What’s the deal?
The Scholastic Aptitude Test (SAT) and the American College Test (ACT) are both tests which most colleges are using as a requirement to acceptance. One question many parents and students often ask is, “Which is better, ACT or SAT? Should I take both?” Preparing for these tests is a must so taking both can be a daunting task.
The SAT is known as an aptitude test – testing, not on what a student has learned in school, but on their own verbal and reasoning skills. However, the ACT is an achievement test meant to assess what a student has learned in school. As a general rule, the ACT is the standard for Alabama public colleges and universities along with most Midwest state schools. However, since neighboring states encourage the SAT testing, most schools accept either score. Depending on your student and their skill set, they may perform better on one over the other.
- Structure – The difficulty remains consistent throughout the entire test. The test is all multiple choice and the essay is saved for last.
- Length and Time – The ACT has 215 questions and an optional essay; it allots 3 hours and 25 minutes of actual testing time if the essay is included.

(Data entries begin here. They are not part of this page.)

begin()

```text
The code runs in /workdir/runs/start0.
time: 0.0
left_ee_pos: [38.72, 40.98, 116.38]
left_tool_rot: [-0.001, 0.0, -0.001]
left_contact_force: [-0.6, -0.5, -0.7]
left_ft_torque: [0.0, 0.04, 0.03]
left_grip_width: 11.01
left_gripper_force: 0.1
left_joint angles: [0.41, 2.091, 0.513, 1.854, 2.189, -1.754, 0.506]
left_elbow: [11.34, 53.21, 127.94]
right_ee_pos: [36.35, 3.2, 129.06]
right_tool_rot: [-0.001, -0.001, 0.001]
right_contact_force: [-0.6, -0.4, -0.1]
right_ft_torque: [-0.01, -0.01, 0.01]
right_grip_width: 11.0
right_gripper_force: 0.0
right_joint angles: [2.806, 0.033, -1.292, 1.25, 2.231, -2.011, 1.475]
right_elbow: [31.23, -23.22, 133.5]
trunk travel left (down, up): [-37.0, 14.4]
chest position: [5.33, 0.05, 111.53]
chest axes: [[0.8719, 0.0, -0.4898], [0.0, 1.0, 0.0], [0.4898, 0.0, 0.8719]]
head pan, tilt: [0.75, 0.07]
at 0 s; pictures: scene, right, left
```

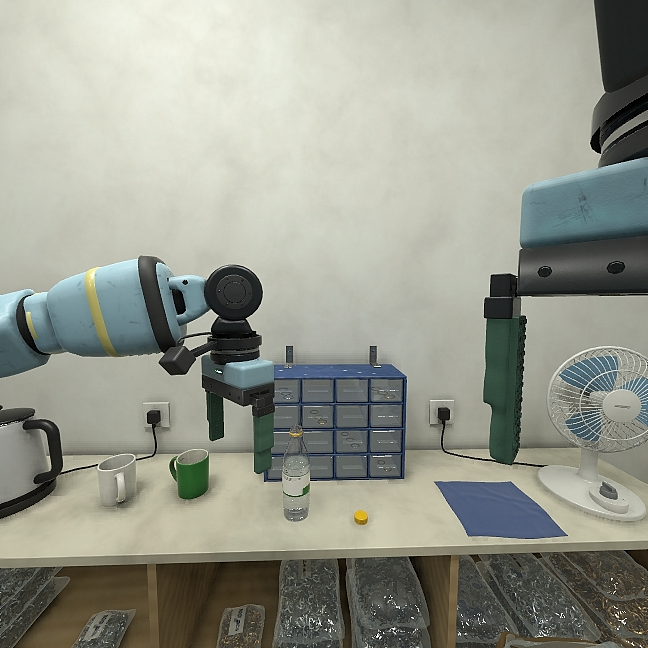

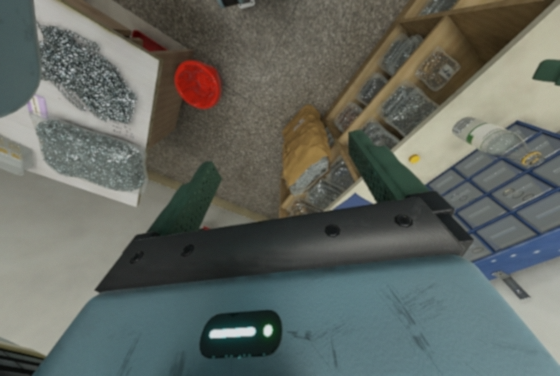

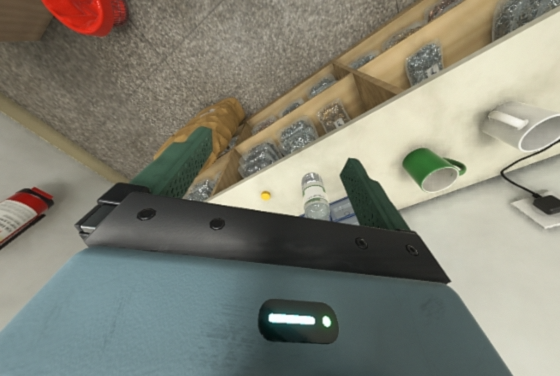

- Content – This test measures the areas of mathematics, English, reading, and science. While the science portion covers chemistry, biology, earth science, and physics, the ACT is really evaluating a test-taker’s ability to understand the graphs, summaries, and other given information. Math on the ACT will include some basic trigonometry; a student taking the ACT should at least know how to use sine and cosine.

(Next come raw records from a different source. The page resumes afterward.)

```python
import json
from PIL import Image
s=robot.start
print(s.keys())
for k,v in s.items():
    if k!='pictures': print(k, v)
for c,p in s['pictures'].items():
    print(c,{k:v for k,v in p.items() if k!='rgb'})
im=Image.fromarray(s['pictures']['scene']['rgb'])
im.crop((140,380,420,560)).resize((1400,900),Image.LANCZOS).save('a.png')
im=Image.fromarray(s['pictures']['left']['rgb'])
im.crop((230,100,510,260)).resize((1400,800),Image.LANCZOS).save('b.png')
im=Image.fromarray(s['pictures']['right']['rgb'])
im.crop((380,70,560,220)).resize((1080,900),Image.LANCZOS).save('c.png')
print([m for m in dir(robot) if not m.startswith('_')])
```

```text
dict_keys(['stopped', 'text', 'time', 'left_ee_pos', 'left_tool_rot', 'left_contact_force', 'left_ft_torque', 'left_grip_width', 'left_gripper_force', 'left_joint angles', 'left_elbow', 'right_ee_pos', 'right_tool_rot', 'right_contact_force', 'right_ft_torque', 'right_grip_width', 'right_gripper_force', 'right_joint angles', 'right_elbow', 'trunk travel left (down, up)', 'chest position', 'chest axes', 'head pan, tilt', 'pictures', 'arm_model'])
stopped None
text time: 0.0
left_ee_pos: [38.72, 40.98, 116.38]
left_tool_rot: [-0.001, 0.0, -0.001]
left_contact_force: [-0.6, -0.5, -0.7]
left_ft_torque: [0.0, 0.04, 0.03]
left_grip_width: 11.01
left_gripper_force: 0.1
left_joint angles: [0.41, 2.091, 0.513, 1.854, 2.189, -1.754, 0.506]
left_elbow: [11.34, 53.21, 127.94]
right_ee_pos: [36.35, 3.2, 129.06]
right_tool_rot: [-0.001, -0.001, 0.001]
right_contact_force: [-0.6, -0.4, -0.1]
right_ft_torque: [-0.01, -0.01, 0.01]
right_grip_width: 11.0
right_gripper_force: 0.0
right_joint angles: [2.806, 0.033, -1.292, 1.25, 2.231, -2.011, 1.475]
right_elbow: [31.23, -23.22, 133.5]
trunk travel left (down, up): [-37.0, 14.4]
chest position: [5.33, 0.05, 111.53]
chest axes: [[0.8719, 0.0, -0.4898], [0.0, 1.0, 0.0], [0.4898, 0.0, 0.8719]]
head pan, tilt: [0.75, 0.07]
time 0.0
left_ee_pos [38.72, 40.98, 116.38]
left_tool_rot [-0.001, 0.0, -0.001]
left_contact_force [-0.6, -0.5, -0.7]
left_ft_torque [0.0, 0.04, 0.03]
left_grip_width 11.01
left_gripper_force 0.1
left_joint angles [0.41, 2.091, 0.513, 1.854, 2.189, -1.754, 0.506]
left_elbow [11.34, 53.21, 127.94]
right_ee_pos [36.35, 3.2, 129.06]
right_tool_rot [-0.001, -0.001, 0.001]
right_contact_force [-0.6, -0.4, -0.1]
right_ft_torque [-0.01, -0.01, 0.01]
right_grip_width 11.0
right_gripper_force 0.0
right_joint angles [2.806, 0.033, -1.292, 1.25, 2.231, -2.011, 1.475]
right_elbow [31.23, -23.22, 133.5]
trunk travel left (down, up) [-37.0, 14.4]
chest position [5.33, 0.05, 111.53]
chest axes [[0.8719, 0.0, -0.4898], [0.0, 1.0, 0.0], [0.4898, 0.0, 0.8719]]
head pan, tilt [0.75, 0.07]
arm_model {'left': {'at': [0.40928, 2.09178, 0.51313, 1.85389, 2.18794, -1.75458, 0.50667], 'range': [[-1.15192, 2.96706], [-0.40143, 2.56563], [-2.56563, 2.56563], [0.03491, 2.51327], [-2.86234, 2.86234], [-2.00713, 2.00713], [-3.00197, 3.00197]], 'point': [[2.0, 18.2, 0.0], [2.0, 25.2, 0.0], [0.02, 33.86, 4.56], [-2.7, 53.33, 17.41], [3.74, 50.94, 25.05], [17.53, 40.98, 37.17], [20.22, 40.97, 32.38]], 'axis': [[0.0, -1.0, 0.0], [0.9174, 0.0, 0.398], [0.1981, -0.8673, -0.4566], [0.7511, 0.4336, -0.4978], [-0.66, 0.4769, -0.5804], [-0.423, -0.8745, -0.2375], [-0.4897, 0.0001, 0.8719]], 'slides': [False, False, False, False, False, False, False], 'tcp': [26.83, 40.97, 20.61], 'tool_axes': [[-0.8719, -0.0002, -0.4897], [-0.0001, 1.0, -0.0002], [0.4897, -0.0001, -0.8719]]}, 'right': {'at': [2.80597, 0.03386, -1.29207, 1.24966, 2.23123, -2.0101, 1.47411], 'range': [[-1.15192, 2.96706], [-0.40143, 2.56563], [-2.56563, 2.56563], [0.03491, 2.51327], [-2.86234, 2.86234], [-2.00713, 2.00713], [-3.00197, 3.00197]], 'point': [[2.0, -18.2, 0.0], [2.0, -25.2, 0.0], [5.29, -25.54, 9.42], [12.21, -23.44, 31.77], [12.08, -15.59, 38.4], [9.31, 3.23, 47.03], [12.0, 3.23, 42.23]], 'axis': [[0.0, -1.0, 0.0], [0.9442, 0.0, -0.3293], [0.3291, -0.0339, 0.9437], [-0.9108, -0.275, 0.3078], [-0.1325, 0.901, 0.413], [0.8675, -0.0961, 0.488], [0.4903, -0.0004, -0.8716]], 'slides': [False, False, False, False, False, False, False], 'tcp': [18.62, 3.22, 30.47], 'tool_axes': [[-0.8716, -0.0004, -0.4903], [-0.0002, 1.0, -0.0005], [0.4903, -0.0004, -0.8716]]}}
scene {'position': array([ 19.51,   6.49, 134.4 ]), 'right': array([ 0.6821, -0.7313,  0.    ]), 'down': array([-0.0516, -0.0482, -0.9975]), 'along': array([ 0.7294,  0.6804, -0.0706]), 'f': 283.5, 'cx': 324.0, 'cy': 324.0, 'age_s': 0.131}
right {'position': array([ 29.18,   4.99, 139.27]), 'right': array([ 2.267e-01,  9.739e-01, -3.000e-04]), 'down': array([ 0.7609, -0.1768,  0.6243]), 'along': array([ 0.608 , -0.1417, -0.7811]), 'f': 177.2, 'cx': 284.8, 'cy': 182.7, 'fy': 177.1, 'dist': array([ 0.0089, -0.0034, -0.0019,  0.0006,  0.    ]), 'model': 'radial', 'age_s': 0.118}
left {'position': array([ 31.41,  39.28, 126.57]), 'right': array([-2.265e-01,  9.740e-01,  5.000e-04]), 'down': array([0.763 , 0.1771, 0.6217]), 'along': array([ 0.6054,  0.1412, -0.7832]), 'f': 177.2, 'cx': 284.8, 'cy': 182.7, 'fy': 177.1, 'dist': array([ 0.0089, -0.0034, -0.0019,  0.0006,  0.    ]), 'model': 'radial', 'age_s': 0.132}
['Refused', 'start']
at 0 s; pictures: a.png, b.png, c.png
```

- Writing and the Essay – While grammar usage is important for both tests, the ACT stresses punctuation and even questions rhetoric strategies more so than the SAT. The essay for the ACT is optional; however, often colleges are requiring it for admission. For this 30 minute essay, a student will possibly be asked to take a stand on a potentially controversial topic and write about the counter-argument as part of the essay.
- Guessing – For the ACT, there is no penalty for guessing an incorrect answer. Students are encouraged to mark and answer for every question, whether they know the answer or not.

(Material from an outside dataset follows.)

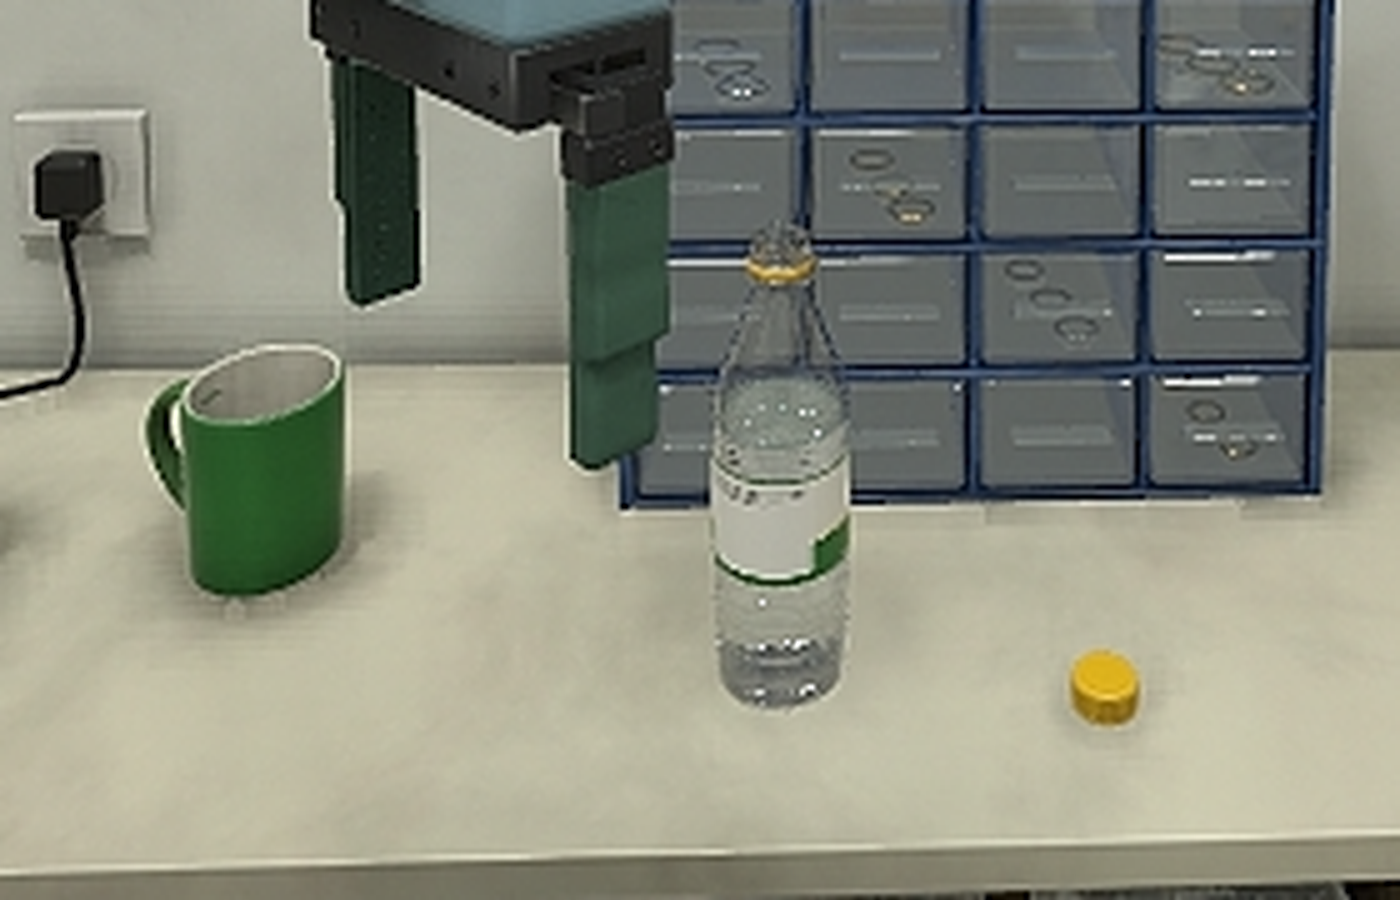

- Scoring – Each section of the ACT is scored out of 36 points. To calculate the combined score, all of the scores from each section are averaged. The average score on the ACT is usually around 21. The combined score is known as the composite score – test-takers can see how their score matches up against others. Most often, colleges look to composite scores as opposed to section scores.
- Structure – For the SAT, students will notice questions getting more difficult as they progress; this is different than the ACT. Also, for the math portion, there are some problems which entail written answers in addition to the multiple choice. Finally, the required essay is the last portion of the SAT.
- Length and Time – This test has 140 questions as well as a required essay, all of which takes a total of 3 hours and 45 minutes to complete.
- Content – The SAT measures aptitude in the areas of reading, writing, and mathematical reasoning. A great emphasis is placed on vocabulary in the critical reading section, much more than the ACT.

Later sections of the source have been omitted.